- Born: Marie-Anne 17 October 1959 (age 66) Issoudun
- Citizenship: France
- Education: University of Paris École des chartes
- Occupation: archivist
- Employer: Paris 8 University
- Website: http://www.arcateg.fr/

= Marie-Anne Chabin =

Marie-Anne Chabin (born 17 October 1959 in Issoudun, Indre) is a French archivist and an internationally recognized records management and information lifecycle management expert.

==Biography==

Graduate of the École Nationale des Chartes, Chabin first gained experience as an archivist in the public sector. In 2000, she created an advisory firm for document and records management, called Archive 17. She is involved in many projects linked to ISO 15489 and MoReq standards and has published several books and articles about diplomatics and preservation of electronic records.
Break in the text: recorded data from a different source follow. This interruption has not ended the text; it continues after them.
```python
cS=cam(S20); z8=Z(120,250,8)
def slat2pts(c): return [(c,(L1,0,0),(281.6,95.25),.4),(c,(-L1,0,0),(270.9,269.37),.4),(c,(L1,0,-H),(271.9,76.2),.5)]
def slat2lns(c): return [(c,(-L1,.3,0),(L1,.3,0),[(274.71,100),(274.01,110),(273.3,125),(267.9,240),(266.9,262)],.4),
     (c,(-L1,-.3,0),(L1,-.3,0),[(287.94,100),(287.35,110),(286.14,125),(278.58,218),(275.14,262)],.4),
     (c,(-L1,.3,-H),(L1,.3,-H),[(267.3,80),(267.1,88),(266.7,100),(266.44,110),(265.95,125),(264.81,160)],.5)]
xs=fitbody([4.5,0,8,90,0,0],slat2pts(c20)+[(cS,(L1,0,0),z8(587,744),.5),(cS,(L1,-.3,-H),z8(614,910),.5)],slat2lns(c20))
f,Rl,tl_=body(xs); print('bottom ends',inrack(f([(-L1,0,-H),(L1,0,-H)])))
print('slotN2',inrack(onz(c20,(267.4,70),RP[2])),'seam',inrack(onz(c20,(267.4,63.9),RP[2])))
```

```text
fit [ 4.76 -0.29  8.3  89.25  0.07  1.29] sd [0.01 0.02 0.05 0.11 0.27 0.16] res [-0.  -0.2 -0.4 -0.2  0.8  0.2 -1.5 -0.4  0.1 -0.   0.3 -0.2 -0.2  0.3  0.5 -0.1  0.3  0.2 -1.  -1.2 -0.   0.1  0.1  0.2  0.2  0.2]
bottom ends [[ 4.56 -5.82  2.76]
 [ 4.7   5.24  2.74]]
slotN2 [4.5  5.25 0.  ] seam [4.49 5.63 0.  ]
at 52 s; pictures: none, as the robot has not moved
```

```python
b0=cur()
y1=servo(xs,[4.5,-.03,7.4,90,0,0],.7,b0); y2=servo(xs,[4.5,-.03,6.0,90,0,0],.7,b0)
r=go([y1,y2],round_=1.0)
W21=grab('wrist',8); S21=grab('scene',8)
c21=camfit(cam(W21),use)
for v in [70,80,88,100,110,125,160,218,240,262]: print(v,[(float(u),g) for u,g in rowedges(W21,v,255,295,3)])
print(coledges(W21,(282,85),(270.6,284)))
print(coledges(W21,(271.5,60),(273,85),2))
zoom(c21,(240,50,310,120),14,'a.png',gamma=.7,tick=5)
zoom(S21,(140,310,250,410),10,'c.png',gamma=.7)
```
From 2017 to 2022, she was associate professor at the University of Paris VIII.

==Select bibliography==

- Je pense, donc j'archive, Paris, L'Harmattan, 1999.
- Le management de l'archive, Paris, Hermès, 2000.
- Dématérialisation et archivage électronique, Paris, Dunod, 2006 (with Jean-Marc Rietsch and Eric Caprioli).
- Archiver, et après ?, Paris, Djakarta, 2007.